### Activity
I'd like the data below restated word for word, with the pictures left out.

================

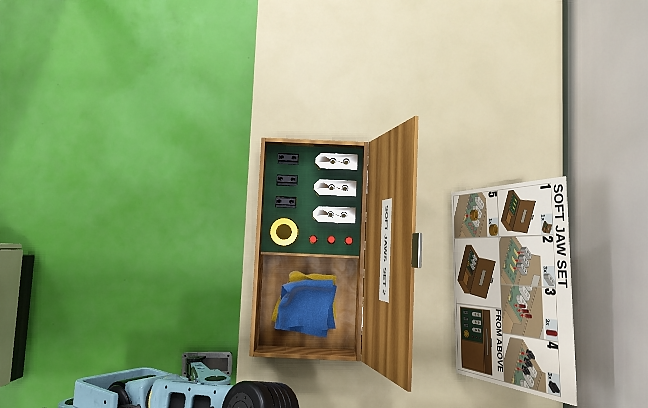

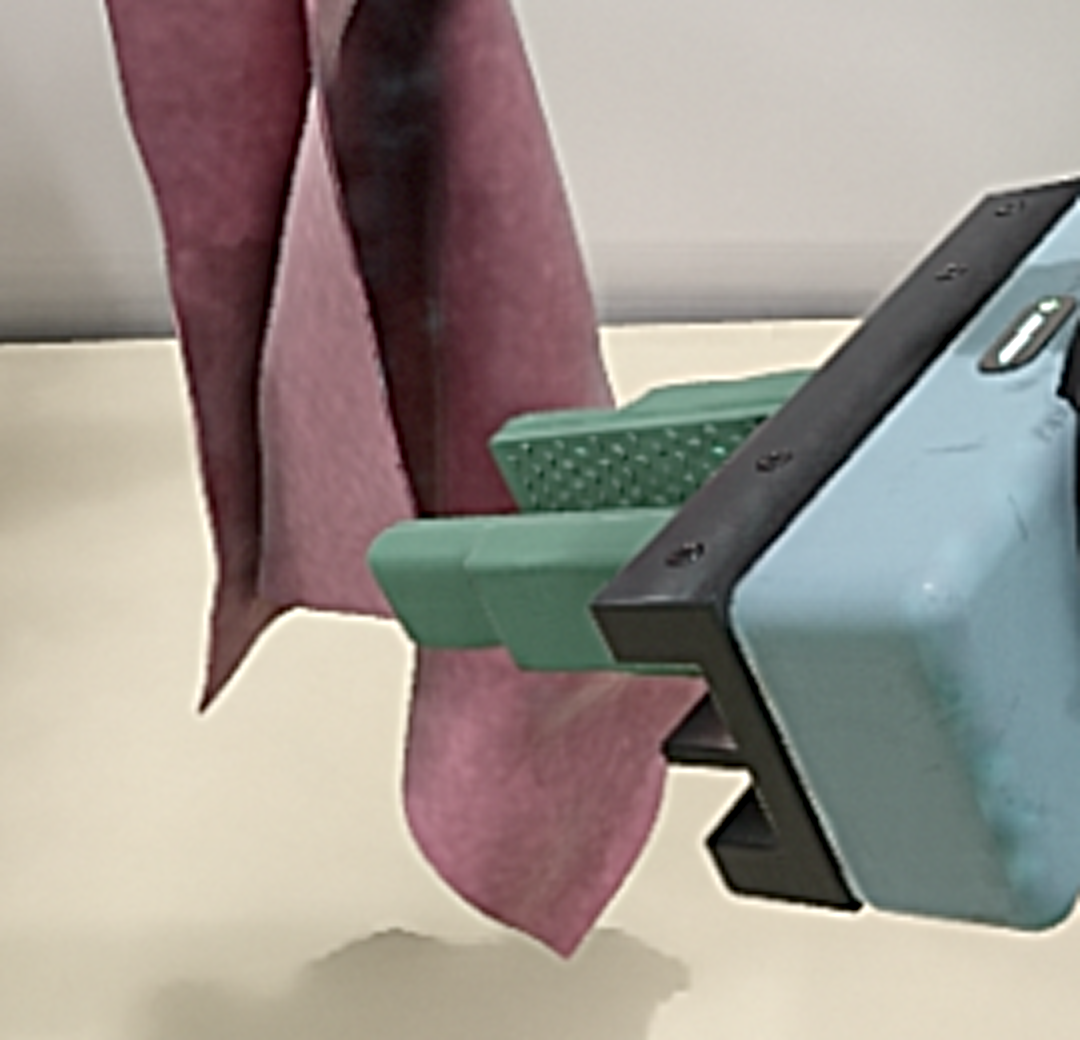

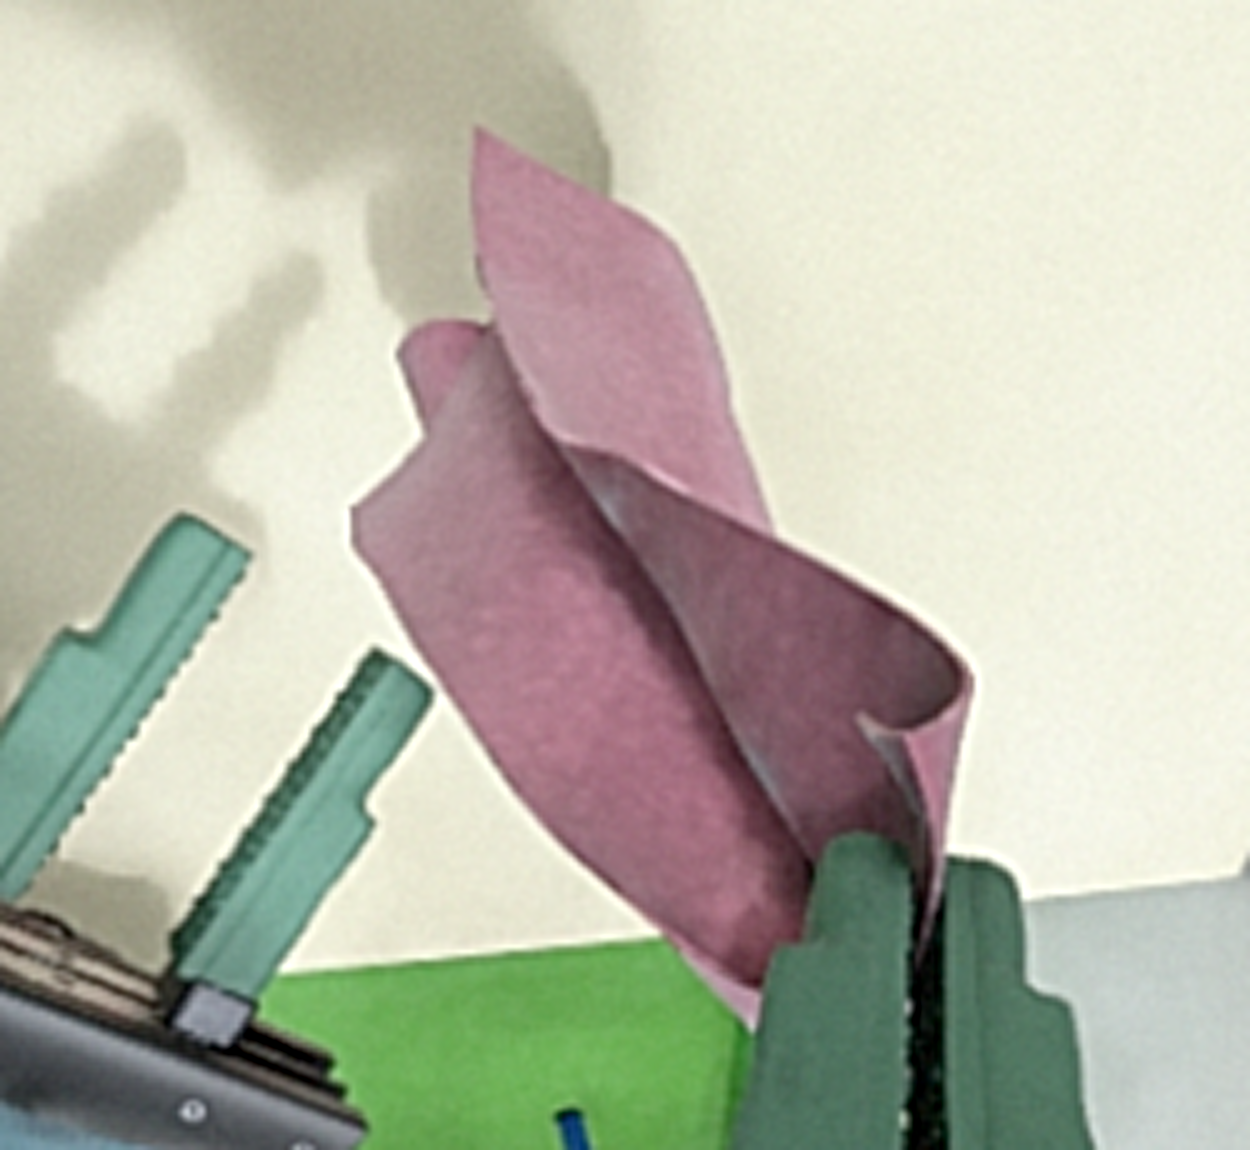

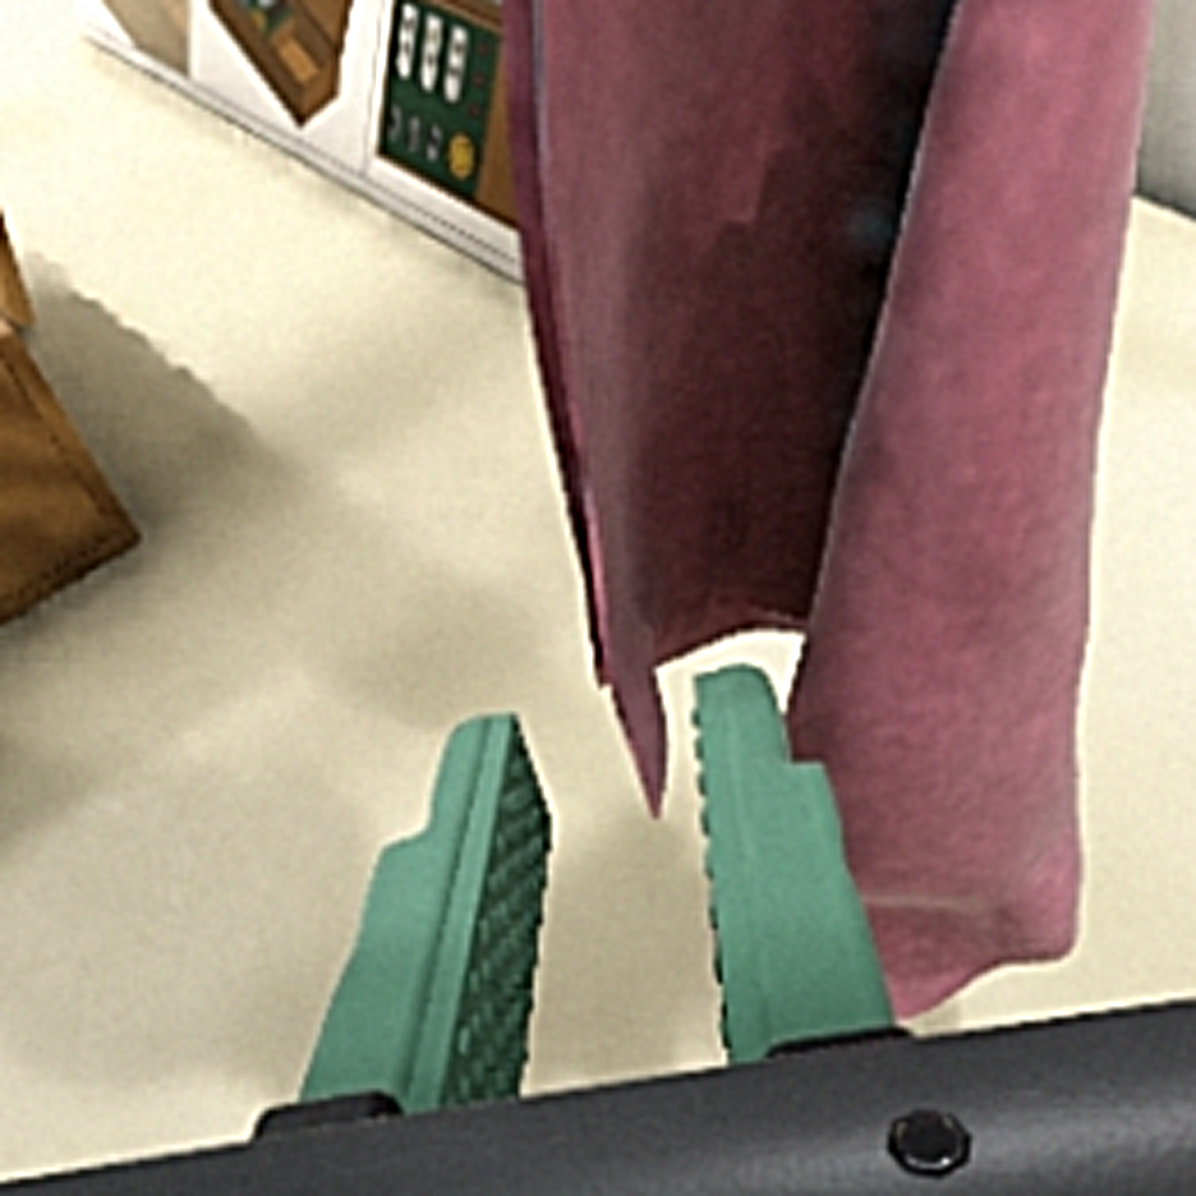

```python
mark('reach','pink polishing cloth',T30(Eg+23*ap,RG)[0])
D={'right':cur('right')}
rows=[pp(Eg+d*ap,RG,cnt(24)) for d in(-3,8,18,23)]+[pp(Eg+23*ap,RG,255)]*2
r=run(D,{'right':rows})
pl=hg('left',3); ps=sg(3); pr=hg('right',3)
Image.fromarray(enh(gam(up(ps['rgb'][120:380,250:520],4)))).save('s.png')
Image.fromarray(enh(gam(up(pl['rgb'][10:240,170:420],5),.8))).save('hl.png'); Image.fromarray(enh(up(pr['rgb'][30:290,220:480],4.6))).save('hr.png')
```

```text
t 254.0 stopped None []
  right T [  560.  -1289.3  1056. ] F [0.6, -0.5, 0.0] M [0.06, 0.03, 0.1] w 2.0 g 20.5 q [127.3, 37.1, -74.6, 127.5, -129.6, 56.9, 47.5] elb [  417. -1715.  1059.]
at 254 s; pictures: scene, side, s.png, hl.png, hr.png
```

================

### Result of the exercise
```python
mark('reach','pink polishing cloth',T30(Eg+23*ap,RG)[0])
D={'right':cur('right')}
rows=[pp(Eg+d*ap,RG,cnt(24)) for d in(-3,8,18,23)]+[pp(Eg+23*ap,RG,255)]*2
r=run(D,{'right':rows})
pl=hg('left',3); ps=sg(3); pr=hg('right',3)
Image.fromarray(enh(gam(up(ps['rgb'][120:380,250:520],4)))).save('s.png')
Image.fromarray(enh(gam(up(pl['rgb'][10:240,170:420],5),.8))).save('hl.png'); Image.fromarray(enh(up(pr['rgb'][30:290,220:480],4.6))).save('hr.png')
```

```text
t 254.0 stopped None []
  right T [  560.  -1289.3  1056. ] F [0.6, -0.5, 0.0] M [0.06, 0.03, 0.1] w 2.0 g 20.5 q [127.3, 37.1, -74.6, 127.5, -129.6, 56.9, 47.5] elb [  417. -1715.  1059.]
at 254 s; pictures: scene, side, s.png, hl.png, hr.png
```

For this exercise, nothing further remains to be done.